399, the year Ke-hae, as that in which he set out, the year of his
getting to Ts'ing-chow would have been Kwei-chow, the ninth year of
the period E-he; and we might join on "This year Keah-yin" to that
paragraph, as the date at which the narrative was written out for
the bamboo-tablets and the silk, and then begins the Envoy, "In the
twelfth year of E-he." This would remove the error as it stands at
present, but unfortunately there is a particle at the end of the
second date ({.}), which seems to tie the twelfth year of E-he to
Keah-yin, as another designation of it.
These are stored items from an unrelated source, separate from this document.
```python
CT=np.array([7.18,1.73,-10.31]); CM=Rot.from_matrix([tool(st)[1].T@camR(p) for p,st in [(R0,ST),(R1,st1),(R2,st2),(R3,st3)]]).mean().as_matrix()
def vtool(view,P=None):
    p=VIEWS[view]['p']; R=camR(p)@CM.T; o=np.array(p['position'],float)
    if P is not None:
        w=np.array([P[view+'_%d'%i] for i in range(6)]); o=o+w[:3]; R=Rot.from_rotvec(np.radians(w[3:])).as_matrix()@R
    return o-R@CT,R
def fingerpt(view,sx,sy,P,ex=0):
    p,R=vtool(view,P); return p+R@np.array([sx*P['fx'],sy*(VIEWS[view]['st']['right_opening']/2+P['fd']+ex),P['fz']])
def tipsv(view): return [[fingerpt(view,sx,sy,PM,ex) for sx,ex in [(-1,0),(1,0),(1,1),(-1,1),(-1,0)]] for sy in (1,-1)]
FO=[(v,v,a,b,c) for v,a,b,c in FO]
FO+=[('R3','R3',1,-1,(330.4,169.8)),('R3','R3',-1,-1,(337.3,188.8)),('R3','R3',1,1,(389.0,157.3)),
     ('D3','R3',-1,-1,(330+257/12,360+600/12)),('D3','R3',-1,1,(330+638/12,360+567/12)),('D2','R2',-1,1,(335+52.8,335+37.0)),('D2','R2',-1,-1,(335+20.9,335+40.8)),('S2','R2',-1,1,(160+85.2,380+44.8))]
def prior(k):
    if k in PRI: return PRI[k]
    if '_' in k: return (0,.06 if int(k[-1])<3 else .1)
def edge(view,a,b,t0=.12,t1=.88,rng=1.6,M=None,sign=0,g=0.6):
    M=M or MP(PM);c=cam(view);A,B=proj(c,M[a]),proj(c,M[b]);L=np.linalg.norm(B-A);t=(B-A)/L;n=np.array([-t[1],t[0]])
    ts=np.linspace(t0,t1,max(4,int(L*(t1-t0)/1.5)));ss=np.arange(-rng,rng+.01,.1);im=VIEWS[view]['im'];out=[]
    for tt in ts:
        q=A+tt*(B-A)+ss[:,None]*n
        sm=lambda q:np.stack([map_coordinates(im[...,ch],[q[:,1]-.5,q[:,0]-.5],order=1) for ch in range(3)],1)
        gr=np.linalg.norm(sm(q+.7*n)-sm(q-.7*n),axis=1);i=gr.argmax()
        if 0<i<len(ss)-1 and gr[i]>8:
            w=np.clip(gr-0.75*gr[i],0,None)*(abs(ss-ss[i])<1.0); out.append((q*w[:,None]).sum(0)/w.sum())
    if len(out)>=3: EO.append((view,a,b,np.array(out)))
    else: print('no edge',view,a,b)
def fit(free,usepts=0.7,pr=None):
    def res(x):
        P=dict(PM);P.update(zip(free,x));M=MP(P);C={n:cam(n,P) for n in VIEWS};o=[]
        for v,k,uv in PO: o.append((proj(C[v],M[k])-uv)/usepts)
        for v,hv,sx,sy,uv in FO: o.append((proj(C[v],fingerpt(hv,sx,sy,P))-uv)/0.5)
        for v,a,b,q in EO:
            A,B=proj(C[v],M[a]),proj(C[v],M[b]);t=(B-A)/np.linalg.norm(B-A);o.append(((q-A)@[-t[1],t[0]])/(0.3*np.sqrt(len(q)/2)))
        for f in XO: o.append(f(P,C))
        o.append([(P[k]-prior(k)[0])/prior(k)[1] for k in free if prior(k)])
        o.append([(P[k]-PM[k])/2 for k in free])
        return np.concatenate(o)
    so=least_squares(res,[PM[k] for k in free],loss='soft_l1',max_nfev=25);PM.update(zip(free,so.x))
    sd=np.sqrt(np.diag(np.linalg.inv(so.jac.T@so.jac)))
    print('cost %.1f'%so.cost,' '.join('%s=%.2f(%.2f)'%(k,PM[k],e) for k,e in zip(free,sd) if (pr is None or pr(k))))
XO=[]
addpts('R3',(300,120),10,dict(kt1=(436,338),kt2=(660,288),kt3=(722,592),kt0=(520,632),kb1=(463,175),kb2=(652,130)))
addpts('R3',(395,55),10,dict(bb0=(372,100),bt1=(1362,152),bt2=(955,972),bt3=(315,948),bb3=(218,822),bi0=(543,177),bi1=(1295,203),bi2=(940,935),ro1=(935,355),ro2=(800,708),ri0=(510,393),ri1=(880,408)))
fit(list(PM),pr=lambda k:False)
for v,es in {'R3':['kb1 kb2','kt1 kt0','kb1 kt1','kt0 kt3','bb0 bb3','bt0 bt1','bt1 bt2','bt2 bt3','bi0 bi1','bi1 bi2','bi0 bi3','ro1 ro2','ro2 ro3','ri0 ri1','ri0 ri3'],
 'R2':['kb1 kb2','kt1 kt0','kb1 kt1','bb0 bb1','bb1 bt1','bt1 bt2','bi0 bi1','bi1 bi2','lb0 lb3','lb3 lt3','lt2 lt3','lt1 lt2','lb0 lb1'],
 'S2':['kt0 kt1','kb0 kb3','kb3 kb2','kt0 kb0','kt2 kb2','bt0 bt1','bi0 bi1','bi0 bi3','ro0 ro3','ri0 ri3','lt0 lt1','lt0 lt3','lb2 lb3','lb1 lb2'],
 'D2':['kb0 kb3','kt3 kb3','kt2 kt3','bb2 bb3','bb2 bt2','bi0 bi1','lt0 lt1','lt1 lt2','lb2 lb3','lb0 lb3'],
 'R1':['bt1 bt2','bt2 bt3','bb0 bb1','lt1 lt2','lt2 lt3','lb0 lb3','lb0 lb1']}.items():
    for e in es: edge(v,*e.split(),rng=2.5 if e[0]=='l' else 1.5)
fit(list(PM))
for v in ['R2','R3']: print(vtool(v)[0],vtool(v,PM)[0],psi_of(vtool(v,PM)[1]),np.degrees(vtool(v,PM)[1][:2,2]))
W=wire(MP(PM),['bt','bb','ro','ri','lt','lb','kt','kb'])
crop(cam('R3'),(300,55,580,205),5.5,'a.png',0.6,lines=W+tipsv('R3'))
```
The "year-star" is the planet
Jupiter, the revolution of which, in twelve years, constitutes
"a great year." Whether it would be possible to fix exactly by
mathematical calculation in what year Jupiter was in the Chinese
zodiacal sign embracing part of both Virgo and Scorpio, and thereby
help to solve the difficulty of the passage, I do not know, and in the
meantime must leave that difficulty as I have found it.
(17) We do not know who the writer of the Envoy was. "The winter study
or library" would be the name of the apartment in his monastery or
house, where he sat and talked with Fa-hien.